Baby is the size of a billiard ball this week! I chose the #13 ball because Baby2 is due on lucky Friday, July 13th! When I pointed that out to the midwife (that the 13th is a Friday, that is), she said, “Oh well we can make it the 14th if you want.” Yes, let’s do tell the baby when s/he is allowed to make her/is arrival. That would be awesome!
I don’t put too much stock in due dates. Kiddo1 was a little early himself. I doubt Baby2 will arrive right on time, and if the 13th is our day, then that’s cool too because it’s usually not such a bad day for me, as far as luck goes.
What HAS been pretty unlucky in the last week or so are the headaches. After I published last week’s update (about how awesome not having morning sickness is, natch) I started getting these looooong-lasting headaches. I had one that started on Christmas Eve, lasted all through Christmas Day and finally ended… well I’m still sort of waiting for it to end. I woke up with it again yesterday, it came and went throughout the day and I’m hoping that means I’m almost at the end of it? I hope…
Through my research I found a few helpful hints that I hope will keep the headaches away:
- Eat lots. Not just lots but good food. Usually I eat a ton (also noted in last week’s update post), but that tends to be while I’m at work. This week I’ve been at home for holiday break so I’ve been keeping myself busy with cleaning, laundry, projects and, of course, lounging on the couch trying to rid myself of the headache-that-will-not-end. So eating hasn’t been on the top of the priority list. Big no-no! No wonder my head ached so much – I wasn’t eating my normal copious quantities of good food.
- Drink lots of water. I usually get in at least 60 ounces a day, but I’m trying to increase that to 90. “They” say pregnant women need at least 64 ounces of water each day plus an additional 8 ounces for each hour of light activity. So drink up.
- Sleep. Mmmm glorious sleep. At least 8 hours a night. This usually isn’t hard in the first trimester as exhaustion usually is a symptom of pregnancy, but shoot: ladies are busy (pregnant ones included) and between work, out-of-the-uterus kids and other domestic obligations it can be tough getting those 8 hours every night. In order to keep productive throughout the day, though, sleep needs to be a priority every night.

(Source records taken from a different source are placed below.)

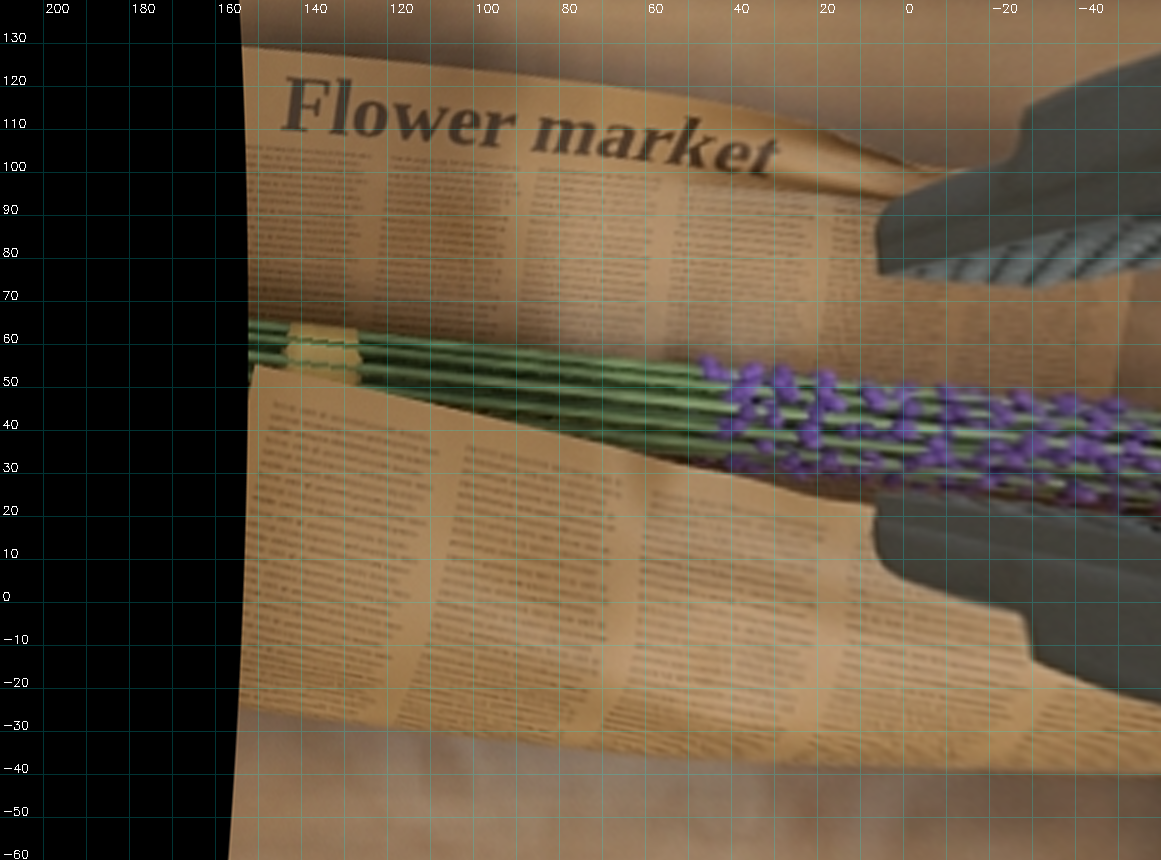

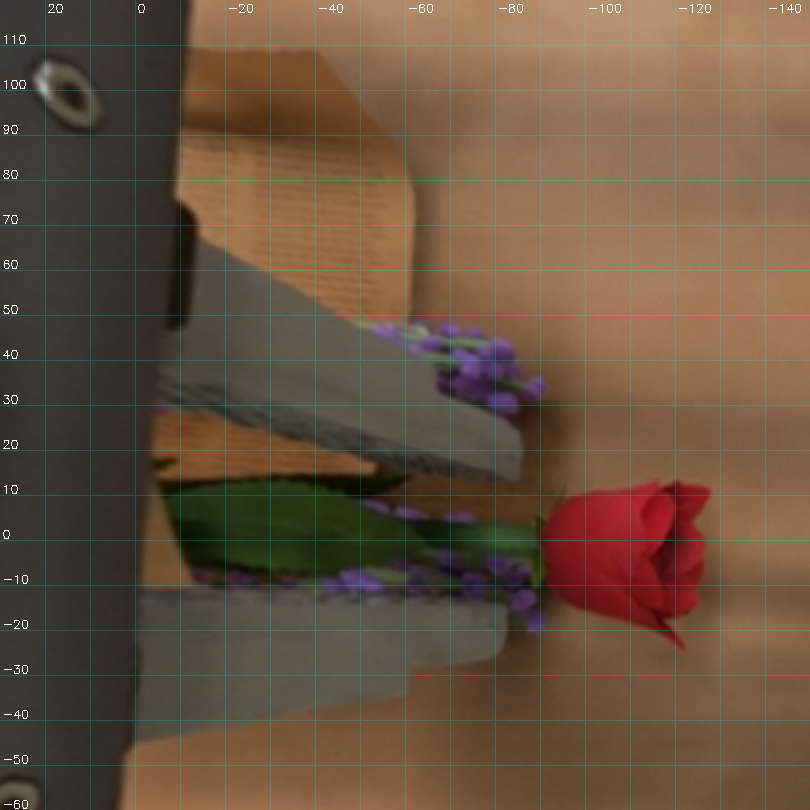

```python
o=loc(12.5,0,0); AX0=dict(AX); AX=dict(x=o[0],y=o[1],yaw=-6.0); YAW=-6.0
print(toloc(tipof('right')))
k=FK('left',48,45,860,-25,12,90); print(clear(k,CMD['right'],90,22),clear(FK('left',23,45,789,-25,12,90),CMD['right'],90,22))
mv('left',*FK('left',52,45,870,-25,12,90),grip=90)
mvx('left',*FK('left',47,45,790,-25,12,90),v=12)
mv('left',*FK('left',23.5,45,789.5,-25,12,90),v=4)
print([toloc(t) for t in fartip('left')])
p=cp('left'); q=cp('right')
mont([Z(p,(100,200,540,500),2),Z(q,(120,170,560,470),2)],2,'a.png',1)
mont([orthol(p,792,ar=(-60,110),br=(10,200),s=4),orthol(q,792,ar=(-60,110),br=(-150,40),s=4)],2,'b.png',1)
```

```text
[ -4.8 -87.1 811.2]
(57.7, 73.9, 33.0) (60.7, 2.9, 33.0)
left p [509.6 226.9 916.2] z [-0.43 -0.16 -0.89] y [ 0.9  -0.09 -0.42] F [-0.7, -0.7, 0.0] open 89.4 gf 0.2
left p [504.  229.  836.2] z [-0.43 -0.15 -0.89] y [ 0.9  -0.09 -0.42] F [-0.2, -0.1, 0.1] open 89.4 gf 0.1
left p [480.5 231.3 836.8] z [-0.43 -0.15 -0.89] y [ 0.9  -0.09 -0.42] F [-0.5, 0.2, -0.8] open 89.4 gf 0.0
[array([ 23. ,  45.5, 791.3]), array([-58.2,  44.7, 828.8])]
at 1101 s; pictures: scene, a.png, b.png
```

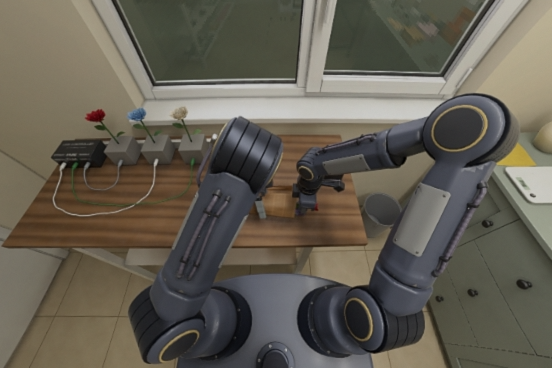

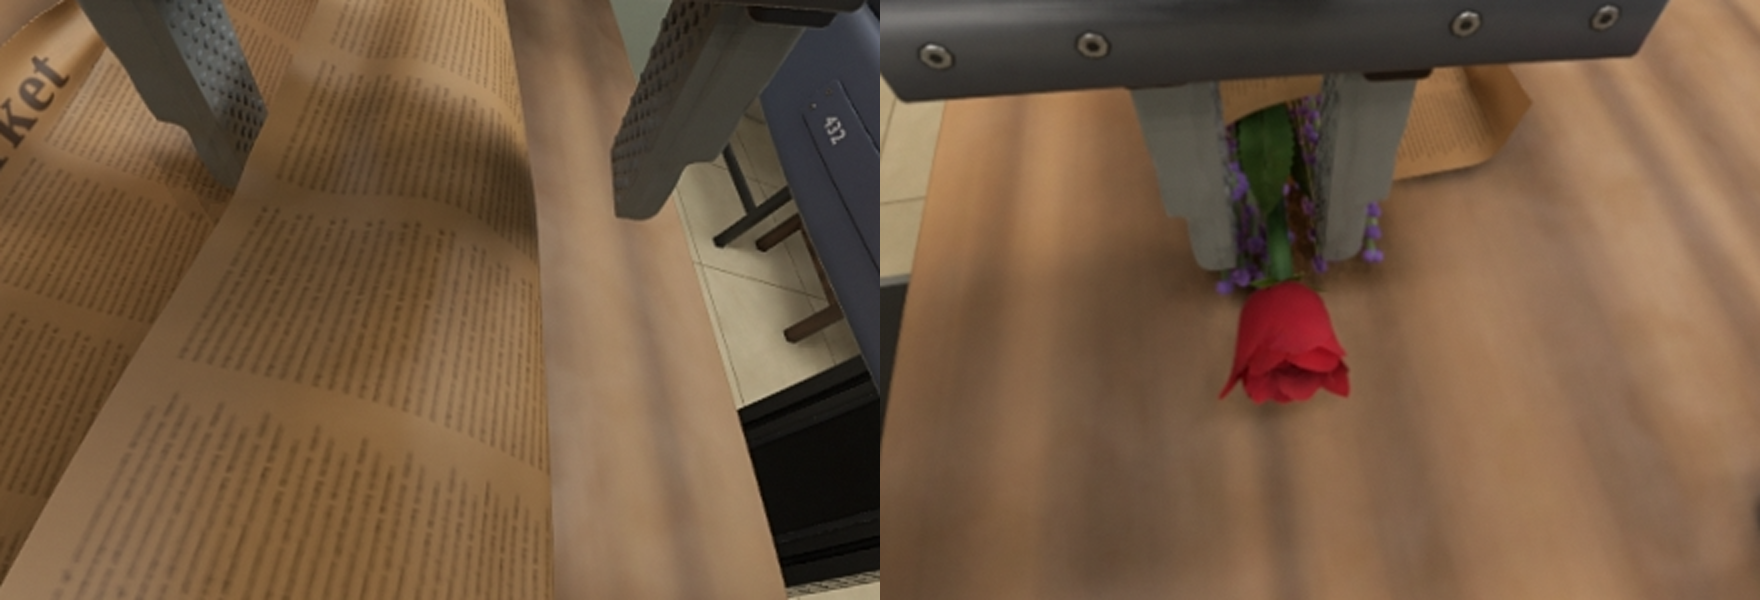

- Caffeine withdrawal. I don’t drink coffee, soda, etc. so I don’t think this is a factor in my headaches. But sometimes I do find that a few sips of Mr. Handsome’s soda does help somewhat. Caffeine thins the blood a bit and allows it to flow more freely through the brain. Don’t overdo it though, for multiple reasons: mostly that it can thin the blood too much and over 200mg of caffeine is not a good idea for baby. I can just see the little fetus bouncing off the ute walls in there, all jacked up. Probably not cool.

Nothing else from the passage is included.